NeoStem: Updating the Facts, Economics, Assets and Potential

Jul.21.11 | About: Caladrius Biosciences, (CLBS)

NeoStem (NBS) announced on July 14 the acquisition of Amorcyte.

The definitive merger agreement will be paid in stock with an earn-out potential. The agreement provides for the issuance of an aggregate of 6,821,283 shares of NBS’ common stock and warrants to purchase an aggregate of 1,881,008 shares of common stock. An additional 4,092,768 shares of stock will vest upon achievement of specified AMR-001 milestones. Amorcyte shareholders will receive additional consideration in the form of an earn-out upon commercialization.
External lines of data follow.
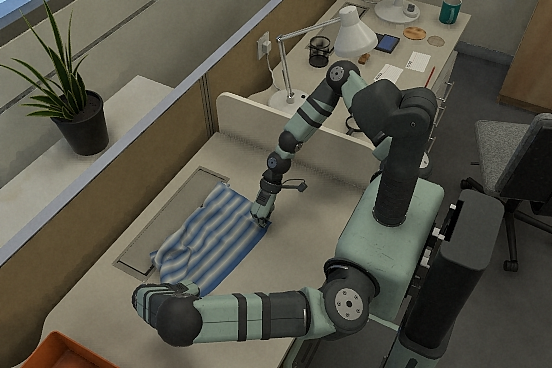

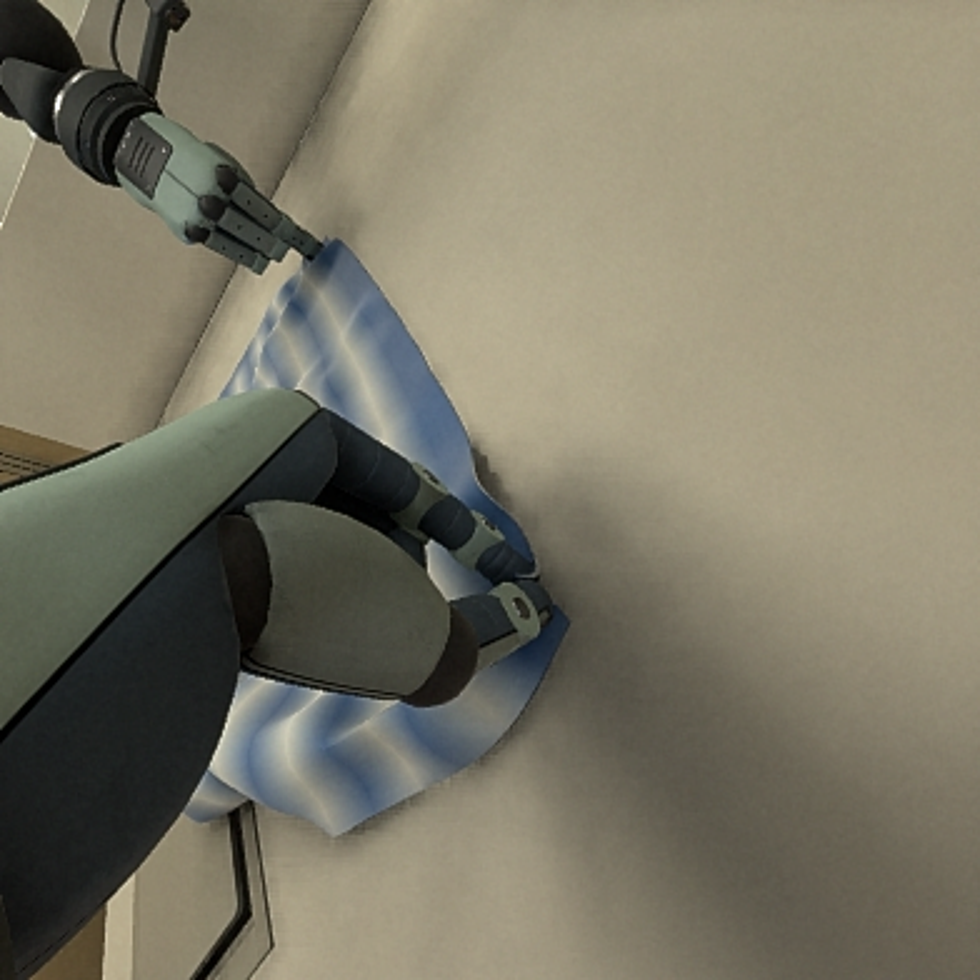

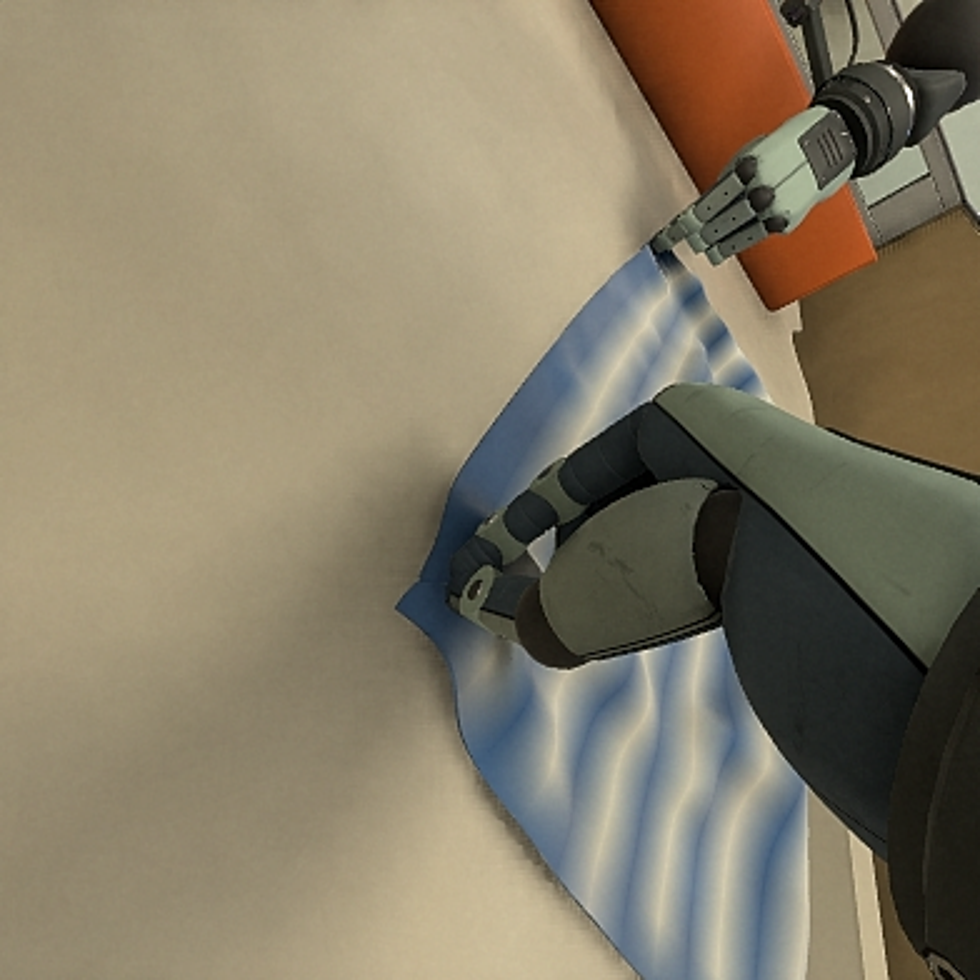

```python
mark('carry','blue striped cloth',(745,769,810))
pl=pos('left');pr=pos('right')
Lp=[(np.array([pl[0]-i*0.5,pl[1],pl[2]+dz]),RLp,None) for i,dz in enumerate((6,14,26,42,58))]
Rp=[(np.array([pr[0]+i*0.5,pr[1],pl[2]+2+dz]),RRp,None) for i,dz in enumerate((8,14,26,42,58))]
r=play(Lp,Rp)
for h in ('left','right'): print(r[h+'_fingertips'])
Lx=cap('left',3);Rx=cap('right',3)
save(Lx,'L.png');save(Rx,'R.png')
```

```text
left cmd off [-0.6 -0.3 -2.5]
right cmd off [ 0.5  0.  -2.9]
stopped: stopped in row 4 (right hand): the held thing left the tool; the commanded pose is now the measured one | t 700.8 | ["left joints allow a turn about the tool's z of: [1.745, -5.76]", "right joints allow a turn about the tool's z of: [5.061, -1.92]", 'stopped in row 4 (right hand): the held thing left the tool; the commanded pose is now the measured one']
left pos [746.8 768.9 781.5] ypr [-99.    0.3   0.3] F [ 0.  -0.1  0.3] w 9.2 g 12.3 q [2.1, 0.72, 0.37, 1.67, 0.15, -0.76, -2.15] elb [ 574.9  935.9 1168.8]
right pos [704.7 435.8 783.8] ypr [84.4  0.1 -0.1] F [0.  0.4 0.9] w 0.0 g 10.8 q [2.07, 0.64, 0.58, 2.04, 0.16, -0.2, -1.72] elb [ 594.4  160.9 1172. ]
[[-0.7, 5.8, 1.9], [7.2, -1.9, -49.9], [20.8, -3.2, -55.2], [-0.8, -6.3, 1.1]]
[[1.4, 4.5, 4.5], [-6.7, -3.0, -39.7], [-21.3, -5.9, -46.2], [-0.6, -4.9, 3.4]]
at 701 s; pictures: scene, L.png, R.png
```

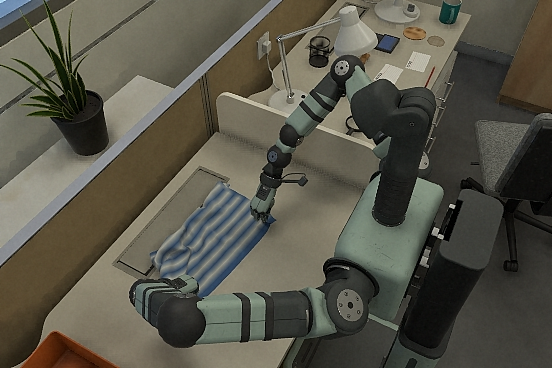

The public offering pricing which is set to close 7/22/11 is for 13,750,000 units at $1.20 per unit. Each unit consists of 1 share of common stock and a warrant to purchase 0.75 of a share of common stock with a per share exercise price of $1.45. NBS expects to receive $14.667 million in proceeds.

NBS should have $20M in cash and cash equivalents upon closing with approximately 95 million basic shares outstanding and 152 million fully dilutive shares of outstanding. With a $20M equity line of credit, the cash position should be sufficient to fund operations through FY12.

Amorcyte, a clinical-stage stem cell therapy asset, should begin a 150 patient, 25 center, blinded and controlled, randomized P2 trial in Q1/12. The study is designed to evaluate the safety and efficacy of the lead product AMR-001 for the treatment of AMI and is estimated to cost $8-$11M.

  • P1 results suggest clinical benefit in multi-billion dollar arena In a recently published article in the American Heart Journal. Results from a clinical trial evaluating Amorcyte’s lead product candidate, AMR-001 for the treatment of damaged heart muscle following AMI, demonstrated a significant improvement in perfusion, a trend toward improved cardiac function and the potential to reduce subsequent adverse cardiac events.
  • Approximately 31 patients were randomized to an autologous stem cell harvest group or control group five days after an ST elevation myocardial infarction (STEMI). The cells were infused into the patient via an infarct-related artery 7 to 11 days following the STEMI.
  • The study results in nine patients receiving 10 to 15 million cells demonstrated a significant improvement in resting perfusion rates at six months as compared to patients receiving five million cells and control patients, as measured by the SPECT total severity score, (-256 versus +13, p=0.01).
  • Furthermore, patients receiving 10 or more million cells showed a trend toward improvement in ejection fraction (+4% versus +1%), end systolic volume (-5.7mL versus -0.1mL), and infarct size/tissue death due to loss of adequate blood supply, (-10% versus -3%) at a 6 month follow-up.

Rodman & Renshaw issued a Market Outperform/Speculative Risk rating and a 12 month target price of $3.00 a share (since 3/2/11). The valuation for NeoStem is based on a sum of the parts analysis encompassing a comparables analysis for the regenerative medicine component and a P/ S multiple analyses for the Chinese pharmaceutical component. Companies developing therapeutics in the regenerative medicine space are trading at an average enterprise value (NYSE:EV) of $200 M, from which it derives a price target of $2/share for the stem cell business. The estimated value of the pharmaceutical business is $1.00 a share after applying an average 2.6X P/ S multiple to the 2011 pharmaceutical sales estimates. Based on a sum-of- the-parts methodology, R&R derived a 12 month target price of $3/share for NBS.

Maxim Group, the offering co-manager banker, has had a past and continuous target of $5.00 (since 3/26/10) and Morgan Joseph, another co-manager banker, had initiated with a buy at $3.50 (since 12/3/10) and has maintained their target.

NeoStem closed on 7/20/11 at $1.05 and is currently trading at $1.04 with a market cap of $84.34M. Shares had tumbled 21% after the announcement of the offering.

A follow-up statement on the transparency of the news and opinion business. I would hope that “accountability journalism” applies here, which holds us all to check our facts and figures before publishing. We should be all reasonably scrupulous in our reviews. Facts are facts. For the record, any financing lowers the pricing pre offering but, for a blogger, investor(?) or news contributor to scurrilously ascribe a large down-draft as a “block” sale by a major investor articulates ignorance of market mechanics.

Disclosure: I have no positions in any stocks mentioned, and no plans to initiate any positions within the next 72 hours.